Это случилось — я помню совершенно точно — двадцать четвертого мая 1940 года в десять вечера. Тот весенний вечер выдался на редкость погожим. Я в одиночестве прогуливался в глубине парка, каждый уголок которого знал до мельчайших подробностей, и сочинял в уме фрагмент органного произведения. С головой, полной звучащих аккордов, я направился к дощатому сарайчику, где имел обыкновение уединяться, чтобы с помощью пуансона и карманного трафарета запечатлевать на бумаге первые наброски рождающейся композиции. Этот сарайчик служил Валантену, институтскому садовнику, кладовой для его незатейливого инвентаря. Дверь запиралась, но Валантен всегда оставлял ключ на вбитом рядом гвозде. Внутри, если не считать инструментов и ящиков с рассадой, стояли грубо сколоченный деревянный стол да колченогая табуретка.
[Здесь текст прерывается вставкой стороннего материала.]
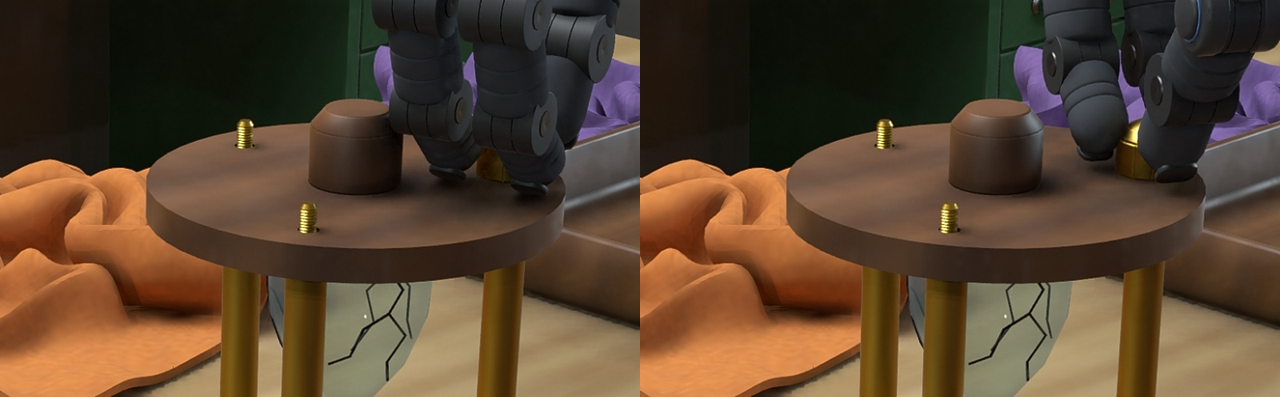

Окон в сарае не было, и Валантен зажигал старую керосиновую лампу, обычно стоявшую на столе рядом с большой коробкой серных спичек. Мне-то она, естественно, была ни к чему…
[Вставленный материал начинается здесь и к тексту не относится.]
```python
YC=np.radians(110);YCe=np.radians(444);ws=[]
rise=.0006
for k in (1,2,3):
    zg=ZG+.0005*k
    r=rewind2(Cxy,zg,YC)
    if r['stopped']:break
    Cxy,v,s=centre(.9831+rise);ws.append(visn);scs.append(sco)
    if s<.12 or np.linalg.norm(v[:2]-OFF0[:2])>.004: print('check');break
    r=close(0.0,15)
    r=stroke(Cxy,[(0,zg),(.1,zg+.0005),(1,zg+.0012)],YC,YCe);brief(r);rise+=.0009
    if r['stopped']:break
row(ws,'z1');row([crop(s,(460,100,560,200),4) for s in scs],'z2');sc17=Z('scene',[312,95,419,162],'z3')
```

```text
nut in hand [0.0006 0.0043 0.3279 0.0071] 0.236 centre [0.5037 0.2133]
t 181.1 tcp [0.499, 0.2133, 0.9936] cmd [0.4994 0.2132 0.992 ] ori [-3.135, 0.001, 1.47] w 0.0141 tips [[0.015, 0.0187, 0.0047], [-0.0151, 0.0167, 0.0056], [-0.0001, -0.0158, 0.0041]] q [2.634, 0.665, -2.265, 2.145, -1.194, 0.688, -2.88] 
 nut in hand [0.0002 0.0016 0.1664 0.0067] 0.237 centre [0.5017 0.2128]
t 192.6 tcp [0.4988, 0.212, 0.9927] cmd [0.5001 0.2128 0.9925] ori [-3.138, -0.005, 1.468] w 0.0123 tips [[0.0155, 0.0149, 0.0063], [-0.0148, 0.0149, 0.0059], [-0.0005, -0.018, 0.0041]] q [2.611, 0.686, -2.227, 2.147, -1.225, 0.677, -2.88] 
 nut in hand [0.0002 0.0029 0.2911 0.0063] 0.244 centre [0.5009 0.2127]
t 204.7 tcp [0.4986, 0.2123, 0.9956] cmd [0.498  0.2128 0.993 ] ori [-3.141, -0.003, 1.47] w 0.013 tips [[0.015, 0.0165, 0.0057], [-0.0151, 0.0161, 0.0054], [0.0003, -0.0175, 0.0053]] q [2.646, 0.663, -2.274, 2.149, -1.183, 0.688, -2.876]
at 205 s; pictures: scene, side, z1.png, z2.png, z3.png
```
В тот вечер, взявшись рукой за гвоздь, я с удивлением обнаружил, что ключа на нем нет, он почему-то торчал в замке. Едва я отворил дверь, как изнутри донесся приглушенный вскрик. Я двинулся вперед, но тотчас получил сокрушительный удар по голове, от которого зашатался и потерял сознание. Очнувшись, я ощутил едкий, удушливый запах и услышал потрескивание горящего дерева. Меня изо всех сил трясла обеими руками за плечи Соланж Дюваль, испуганно крича: «Скорее, Жан! Мы горим! Жак опрокинул лампу и устроил пожар! А сам убежал и запер нас на ключ!» В тот же миг я вскочил на ноги. Ощущение грозной опасности придало мне силы: я бросился на дверь, пытаясь ее выломать. Насмерть перепуганная Соланж могла только рыдать. Жар становился нестерпимым: к нам уже подбирались невидимые языки пламени… Наконец дверь поддалась, и мы выскочили наружу. Навстречу нам уже бежали брат Доминик, привратник, и брат Гаррик, старший надзиратель. Вскоре от сарая садовника осталось лишь пепелище. «Как это случилось?» — спросил брат Гаррик. «По моей неловкости, — быстро ответила Соланж. — Я из любопытства заглянула в сарай, но там было очень темно, и я зажгла керосиновую лампу, но нечаянно столкнула ее на пол, и тут же вспыхнул огонь. Я страшно перепугалась и стала кричать. Жан Дони — он, видно, гулял тут неподалеку — бросился на помощь и вытолкал меня наружу».